今回、開拓した販売店(今後はこの販売店がクライアント様の製品をスペインで販売)の社長いわく、「スペインとドイツとイタリアが共闘して、孤立していたバスクを攻撃したのだ」とのこと。このように、バスク地方の人達にとっては、自分たちはスペインから独立した地域という意識が強いようです。

現に、この地方にはバスク語というものがあり、この地域に住むなら、スペイン語とバスク語の二か国語が話せなければなりません。

この講堂は図書館の中にあり、地元の大学生がここで論文の発表を行うのだとか。この図書館の両開きの扉は、右側の取っ手にはスペイン語で、左側の取っ手にはバスク語で「引く」を意味する言葉が書かれていました。

税率もバスク地方独自に決められていたり、さらには、バスク地方のプロのサッカーチームは、メンバーの全員がバスク地方の出身者で構成されていることからも、バスク地方の独立性が浮き彫りになっています。

そんな歴史的な個性を持ち合わせたバスクですが、決して閉鎖的であるということはなく、人々は温かく、裏表がなくてまじめな印象でした。彼らいわく、南部とは違って北部は勤勉なのだとか。

現地販売店の人達が気を遣って良いレストランに連れて行ってくれたせいもあるのでしょうけれど、食事も美味しかったです。実際、帰国してから分かったことですが、世界で最もグルメな地域と言われているのだとか。

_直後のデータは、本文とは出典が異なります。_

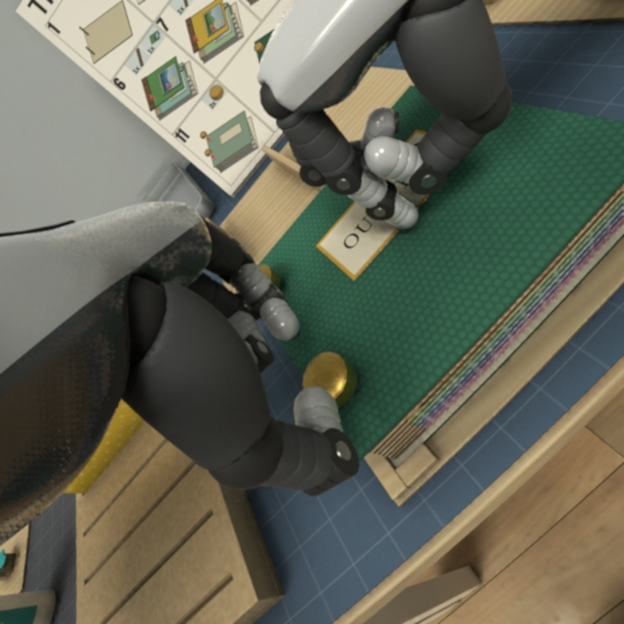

宿泊したエリアはビルバオの市街地から車で30分ほど離れた片田舎でしたが、こういう片田舎こそ雰囲気があって居心地が良いといつも感じます。タクシーなど見当たらないこの小さな町を歩いてみると、のどかな風景や、日本のようにピカピカでない、形の揃っていない野菜など、味のあるエッセンスに触れることができます。

実は観光地でないところに、情緒ある景色があったりしますよね。

現地販売店の社長は何でも直球で話せる人物で、好感の持てる人だったことも大きいと思います。私は以前からクライアント様にお伝えしているように、日本人よりも外国人との方が仲良くなりやすく、一瞬にして打ち解ける特技を持っています。ですが、その一瞬だけでなく、中には、ほんの数日間行動を共にしただけで、「オマエ、ここに住めよ」と言われたりもします。クライアント様からは「言葉がしゃべれるのって良いね」と言われることもありますが、言語とか地域とか立場とか、そんなものを超えたところに物事の本質はあるのだと思います。言葉が流暢でも心を通わすことが下手なプロの通訳者を何人か見てきましたし、そこに関しては、スキルの問題ではないとつくづく思います。

最近ブログやSNSの更新が停滞気味だったのは、既存のクライアント様のために力を注力するためです。また時間ができたときにこの仕事から垣間見る世界を、ほんの少しご案内できればと思います。